JoeMagick wrote:An interesting way to present some mental effects is as highly advanced psychology. Tell them you have been reading adavanced pysch books and now understand how people make choices, or how men and woen think differently. People find this fascinating, and will ask for advice on how to understand their boyfriend/girlfiend etc.
Or you could say you are an escaped mental patient, and how schiztophrenics actually have highly advanced mental capalbilities, beyond those of mere mortals. People find this amusing and scarey, but it is actually slightly true. Many of your favourite musicians and such have been diagnosed with bi-polar or schitzophrenia. ODB from Wu-tang, Kurt Cobain etc. There is a link between amazing creativity and 'madness'.
Here is a link showing how 'schizophrenics' see through 'illusions' that most people don't.

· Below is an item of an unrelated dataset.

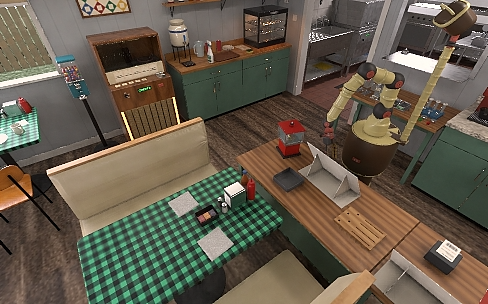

http://www.newscientist.com/article/dn1 ... usion.html
You'd be surprised at how many people wouldn't have to pretend about these sorts of things. Literally.
BUT
Schizophrenia and Manic depression/ Bi-polars are two completley different things. Unless the mania is the sort which leaves you feeling that you are literally walking amongst angels and you are literally the chosen one then manic depression is a world apart from the hallucinagenic world of the psychotic schitzophrenic. Besides, I'm not sure- talking about schitzophrenia here- that it would particularly endear you to your audience if you are claiming to possess a psychosis whic is all too often associated in the media with murder cases and very incorectly with multiple personality disorder, a la jeckl and hyde.

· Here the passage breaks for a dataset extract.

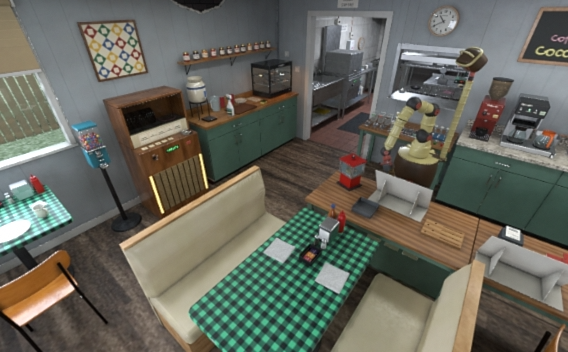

But yes, you can add Freud, Van Gogh and more famously- Stephen Fry to the list of people who experienced manic depression, I'm sure there are plenty of others. In my opinion, manic depression has very little to do with creating creativity but instead creates opportunity for it; for example, if you play an instrument and you play it when you're feeling a particular emotion, that tends to come through what and how you are playing.
''To go wrong in one's own way is better than to go right in another's.'' Dostoevsky's Razumihin.